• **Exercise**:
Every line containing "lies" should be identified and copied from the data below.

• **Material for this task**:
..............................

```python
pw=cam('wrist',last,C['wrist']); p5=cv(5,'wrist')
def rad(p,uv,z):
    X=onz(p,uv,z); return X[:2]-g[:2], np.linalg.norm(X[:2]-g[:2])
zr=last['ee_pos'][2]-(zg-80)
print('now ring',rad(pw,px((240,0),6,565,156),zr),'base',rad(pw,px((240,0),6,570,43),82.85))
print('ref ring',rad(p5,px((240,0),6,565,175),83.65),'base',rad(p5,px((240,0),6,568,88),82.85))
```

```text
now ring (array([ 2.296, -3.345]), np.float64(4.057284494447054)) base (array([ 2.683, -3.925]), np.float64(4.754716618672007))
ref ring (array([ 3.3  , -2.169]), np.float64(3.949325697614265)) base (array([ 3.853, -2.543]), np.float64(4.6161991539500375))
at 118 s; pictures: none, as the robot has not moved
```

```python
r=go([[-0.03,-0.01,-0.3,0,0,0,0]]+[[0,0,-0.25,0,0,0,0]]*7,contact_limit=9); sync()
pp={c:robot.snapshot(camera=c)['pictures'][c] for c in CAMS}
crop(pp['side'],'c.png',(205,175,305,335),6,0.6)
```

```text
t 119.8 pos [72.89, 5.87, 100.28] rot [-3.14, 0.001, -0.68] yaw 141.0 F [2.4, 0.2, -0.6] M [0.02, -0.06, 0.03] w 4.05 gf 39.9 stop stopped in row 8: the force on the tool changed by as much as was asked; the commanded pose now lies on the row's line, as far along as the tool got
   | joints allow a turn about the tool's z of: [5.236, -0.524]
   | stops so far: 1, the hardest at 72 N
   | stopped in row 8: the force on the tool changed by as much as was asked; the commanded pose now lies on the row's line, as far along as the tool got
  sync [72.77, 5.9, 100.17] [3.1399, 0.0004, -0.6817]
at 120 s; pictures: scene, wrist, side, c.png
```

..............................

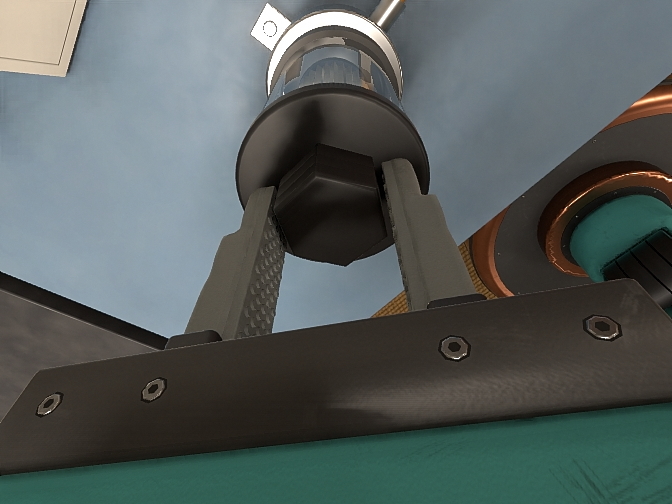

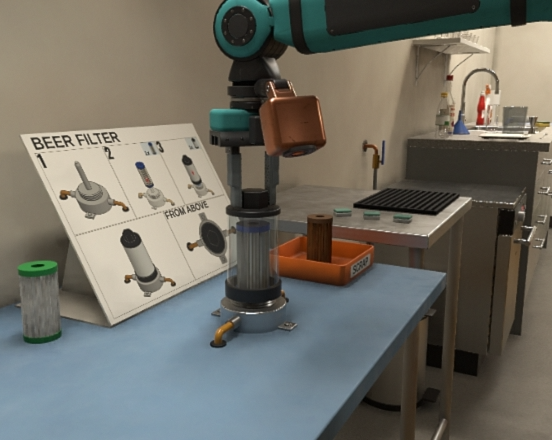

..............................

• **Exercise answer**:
t 119.8 pos [72.89, 5.87, 100.28] rot [-3.14, 0.001, -0.68] yaw 141.0 F [2.4, 0.2, -0.6] M [0.02, -0.06, 0.03] w 4.05 gf 39.9 stop stopped in row 8: the force on the tool changed by as much as was asked; the commanded pose now lies on the row's line, as far along as the tool got
   | stopped in row 8: the force on the tool changed by as much as was asked; the commanded pose now lies on the row's line, as far along as the tool got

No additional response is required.